4. Underground operations negate the perception of time. On Iwo Jima, the Japanese “would pop out of holes in the ground far behind our own lines.” (Poole, p. 78, quoting Time-Life correspondent Robert Sherrod.) When your opponent appears from territory that you believe you’ve already secured, your opponent in effect manipulates time and jerks you back to an earlier point in the contest.
The defense of Iwo Jima underscores another aspect of effective strategy: force your opponent to play your game. If your opponent wants you to meet them on the beach and it doesn’t suit your strengths—don’t. If your opponent wants to slug it out in a face-to-face, force-on-force contest and it doesn’t suit your strengths—don’t. Change the game to your advantage. Yes, it sounds absurdly trite, but good strategists do it while pretend strategists merely talk about it.
So how do you change your opponent’s underground position to your advantage? First, you must view things as they really are. You must “see” their underground position and acknowledge its advantages. Second, you must then conceptualize both the advantages and the disadvantages of your opponent’s plane. While operating underground conceals your opponent and allows him to move freely below ground, it also hinders his ability to see you just as it limits his freedom of movement above ground. In the case of Iwo Jima, another factor was at play: the Japanese had to make do with what they were able to secure within their caves and tunnels. “Island hopping” was one method changing the game, but when it was important to seize an island, passing it by wasn’t an option.

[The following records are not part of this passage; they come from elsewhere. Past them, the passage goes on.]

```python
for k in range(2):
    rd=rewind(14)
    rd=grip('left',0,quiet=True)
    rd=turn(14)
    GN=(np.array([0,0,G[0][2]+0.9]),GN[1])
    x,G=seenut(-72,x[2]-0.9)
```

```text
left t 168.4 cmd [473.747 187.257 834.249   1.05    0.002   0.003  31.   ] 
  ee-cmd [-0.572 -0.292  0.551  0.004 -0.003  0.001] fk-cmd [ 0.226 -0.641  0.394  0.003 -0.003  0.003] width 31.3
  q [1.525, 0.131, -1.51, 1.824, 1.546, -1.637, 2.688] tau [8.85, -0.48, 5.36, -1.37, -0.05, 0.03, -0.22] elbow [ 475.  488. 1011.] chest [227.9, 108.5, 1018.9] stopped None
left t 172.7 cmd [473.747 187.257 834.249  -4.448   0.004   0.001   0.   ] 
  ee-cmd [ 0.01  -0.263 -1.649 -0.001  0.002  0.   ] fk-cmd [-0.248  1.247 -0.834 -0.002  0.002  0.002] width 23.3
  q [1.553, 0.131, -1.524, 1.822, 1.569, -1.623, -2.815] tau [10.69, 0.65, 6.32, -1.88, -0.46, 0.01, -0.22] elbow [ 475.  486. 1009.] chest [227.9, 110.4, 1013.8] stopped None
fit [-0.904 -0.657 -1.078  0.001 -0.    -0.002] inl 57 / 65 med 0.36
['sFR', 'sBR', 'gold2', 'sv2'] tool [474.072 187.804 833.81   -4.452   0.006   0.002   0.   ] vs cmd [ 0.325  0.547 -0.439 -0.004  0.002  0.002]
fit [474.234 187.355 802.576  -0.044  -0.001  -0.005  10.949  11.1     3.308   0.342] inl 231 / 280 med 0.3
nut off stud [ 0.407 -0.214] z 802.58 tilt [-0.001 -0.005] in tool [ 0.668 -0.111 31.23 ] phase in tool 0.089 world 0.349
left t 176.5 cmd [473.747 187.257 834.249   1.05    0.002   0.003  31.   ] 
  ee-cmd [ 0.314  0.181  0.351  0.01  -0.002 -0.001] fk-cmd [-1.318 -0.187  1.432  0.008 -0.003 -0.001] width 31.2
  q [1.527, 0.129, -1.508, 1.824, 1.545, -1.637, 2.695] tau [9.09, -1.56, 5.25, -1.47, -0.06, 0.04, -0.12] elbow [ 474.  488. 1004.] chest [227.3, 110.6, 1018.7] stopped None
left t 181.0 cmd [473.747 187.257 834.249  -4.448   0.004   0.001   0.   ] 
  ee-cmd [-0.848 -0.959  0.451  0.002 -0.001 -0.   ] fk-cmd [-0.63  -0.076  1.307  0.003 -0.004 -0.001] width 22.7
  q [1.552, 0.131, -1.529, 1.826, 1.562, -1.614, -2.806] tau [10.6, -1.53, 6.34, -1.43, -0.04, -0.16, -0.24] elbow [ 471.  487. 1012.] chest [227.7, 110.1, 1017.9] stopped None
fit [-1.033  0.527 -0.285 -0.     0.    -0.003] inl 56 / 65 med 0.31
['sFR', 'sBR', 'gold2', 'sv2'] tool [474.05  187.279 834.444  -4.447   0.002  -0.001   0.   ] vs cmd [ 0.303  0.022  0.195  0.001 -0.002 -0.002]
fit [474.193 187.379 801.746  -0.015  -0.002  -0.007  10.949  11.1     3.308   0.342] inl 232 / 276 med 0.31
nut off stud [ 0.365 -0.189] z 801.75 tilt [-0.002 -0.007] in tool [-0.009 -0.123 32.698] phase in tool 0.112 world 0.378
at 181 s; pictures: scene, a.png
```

If the Americans had been able to conceive of the Japanese defense at Iwo Jima before the landing, perhaps they would have approached the invasion differently. Perhaps they wouldn’t have landed in force and immediately moved inland. Perhaps they would have engaged in some tactical probing and retreating, drawing the Japanese fire and sketching out the Japanese positions before landing in force. (And they might’ve reinforced this by running the recon before oh-so-predictably unleashing the big guns.) Perhaps they would have attempted to seize some of the warrens and tunnels themselves and operated more on the underground plane. We have the advantage of hindsight, but we also have the advantage of understanding the Eastern way of war more clearly, having subsequently fought in Korea and Vietnam.
While we can’t fight the battle of Iwo Jima again, we can turn these lessons to our advantage when fighting opponents who move more or less freely on the “underground” cyber plane. But how? If I had an easy answer to that, I’d tell you, but I can share the first step: do your best to acknowledge that (a) your opponent is operating “underground,” (b) there are inherent advantages in doing so, and (c) your traditional security worldview might be inadequate. In short, do your best to see things as they really are (and don’t forget to engage a red team to help you).
Sources:
James F. Christ, Iwo: Assault on Hell (Marine Paratroopers Book 4), Battlefield Publishing, 2010.
H. John Poole, Phantom Soldier, Posterity Press, 2001.